FINDINGS/ OBSERVATIONS 

Based on the legal analysis and experiential narrative, the following key findings emerge:. 

Dismissive policing violates Articles 14 and 21 of the Constitution.  

Moral policing constitutes indirect discrimination, particularly against women. 

Early-stage inaction undermines the preventive function of criminal law. 

Institutional discouragement causes victims to withdraw complaints voluntarily. 

Repeated neglect strengthens offender confidence and normalizes illegality. 

The gap between constitutional promise and enforcement reality remains severe.  

These findings demonstrate that access to justice in India is often determined not by law, but by  institutional attitude. 

CONCLUSION/ RECOMMENDATIONS 

CONCLUSION  

The strength of a justice system lies not in its response to extraordinary crimes, but in its  treatment of ordinary grievances.  

When citizens approach the police with small losses, early threats, or initial harm, they are not  seeking sympathy — they are exercising constitutional rights. The refusal to recognize these  rights at the threshold transforms law enforcement from protector to barrier.  

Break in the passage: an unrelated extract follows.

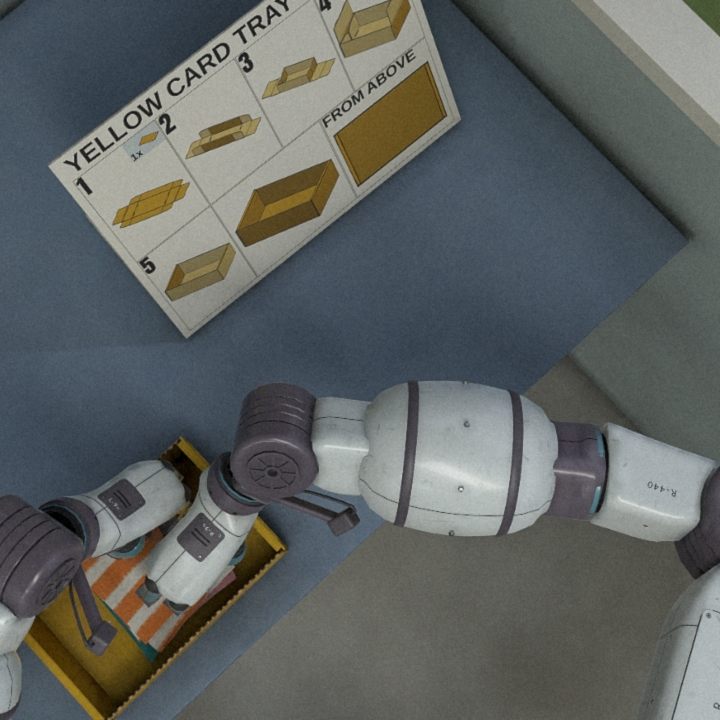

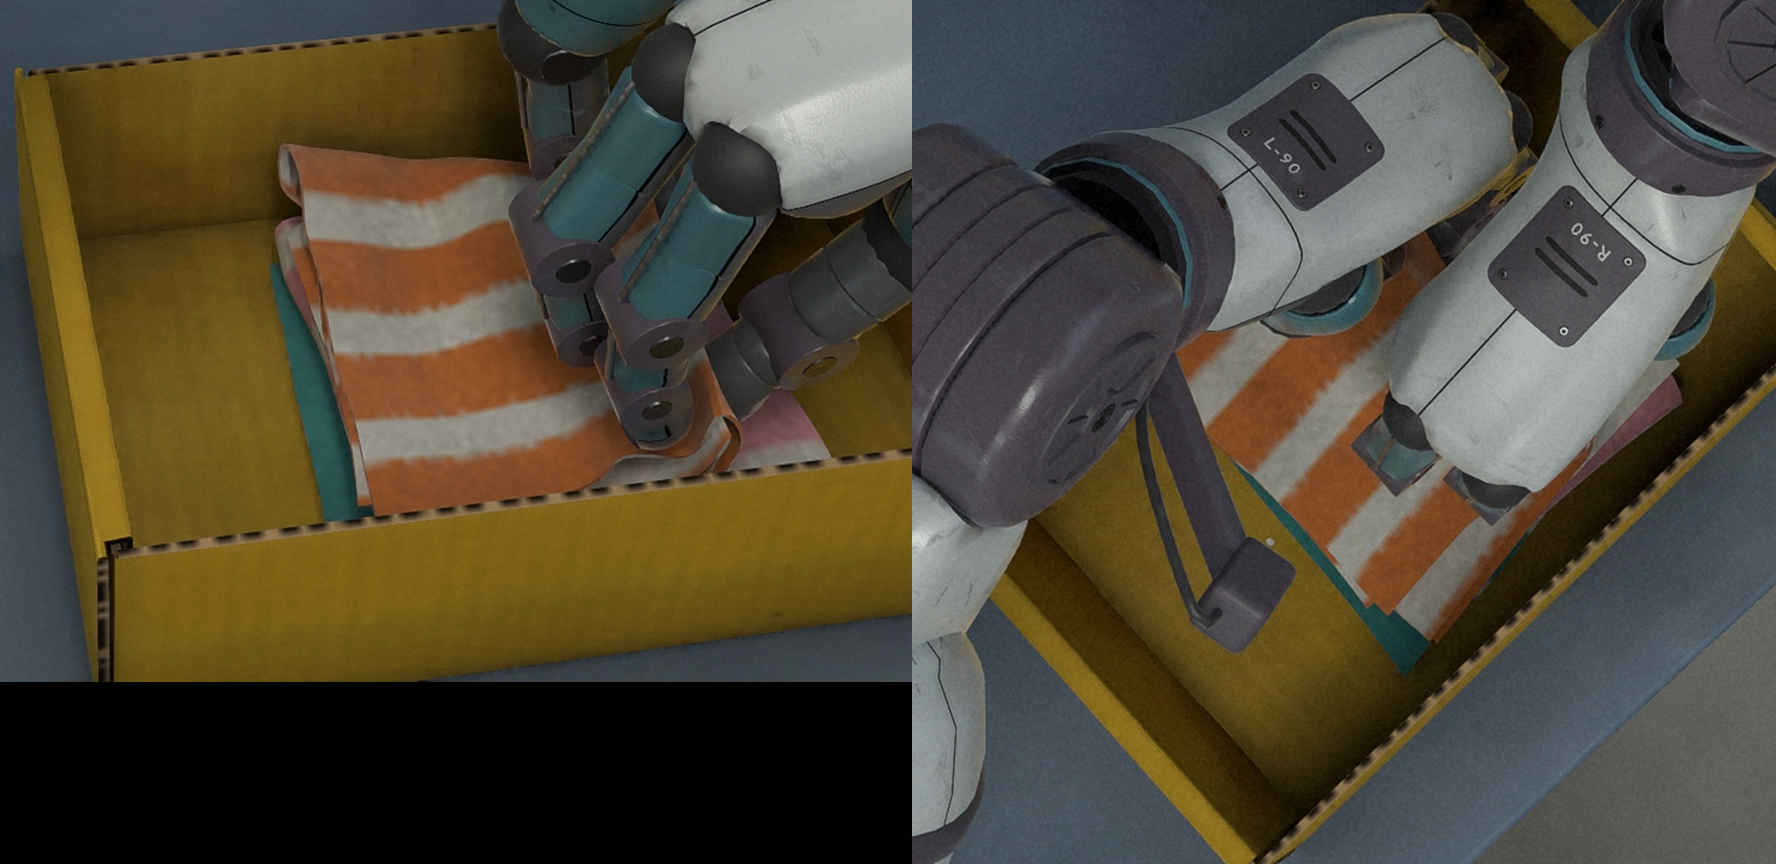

Small injustice ignored today does not disappear; it multiplies.  

Each instance of inaction sends a message to society — that wrongdoing is tolerable until it  becomes too large to ignore. Such a message not only emboldens offenders but discourages  honest citizens.  

Justice that responds only after devastation is not justice — it is reaction.  

A constitutional democracy cannot afford gatekeepers who decide which suffering deserves  attention.  

RECOMMENDATIONS  

To bridge the gap between law and lived reality, the following reforms are essential:  Strict enforcement of mandatory FIR registration, irrespective of monetary value  Disciplinary accountability for officers refusing or discouraging complaints  Victim-centric training, especially in cyber and gender-sensitive offences 

Independent district-level police grievance authorities  

Standard operating procedures for cybercrime complaints  

Public awareness initiatives educating citizens about early reporting rights  Shift from reactive to preventive policing philosophy  

Justice must not wait for tragedy. It must intervene before it occurs. 

REFERENCES/ BIBLIOGRAPHY 

INDIAN CONSTITUTION : Article- 14, 15, 19, 21.  

Lalita Kumari v. Gov’t of Uttar Pradesh, (2014) 2 SCC 1 (India).  

Justice K.S. Puttaswamy (Retd.) v. Union of India, (2017) 10 SCC 1 (India).  Prakash Singh v. Union of India, (2006) 8 SCC 1 (India).  

Manubhai Ratilal Patel v. State of Gujarat, (2013) 1 SCC 314 (India).  

Information Technology Act, 2000, India.  

Code of Criminal Procedure, 1973, India.  

Law Commission of India, 154th Report on the Code of Criminal Procedure (1996).  Bureau of Police Research and Development, Status of Policing in India Reports.  

United Nations, Declaration of Basic Principle of Justice for Victims of Crime and Abuse of  Power (1985).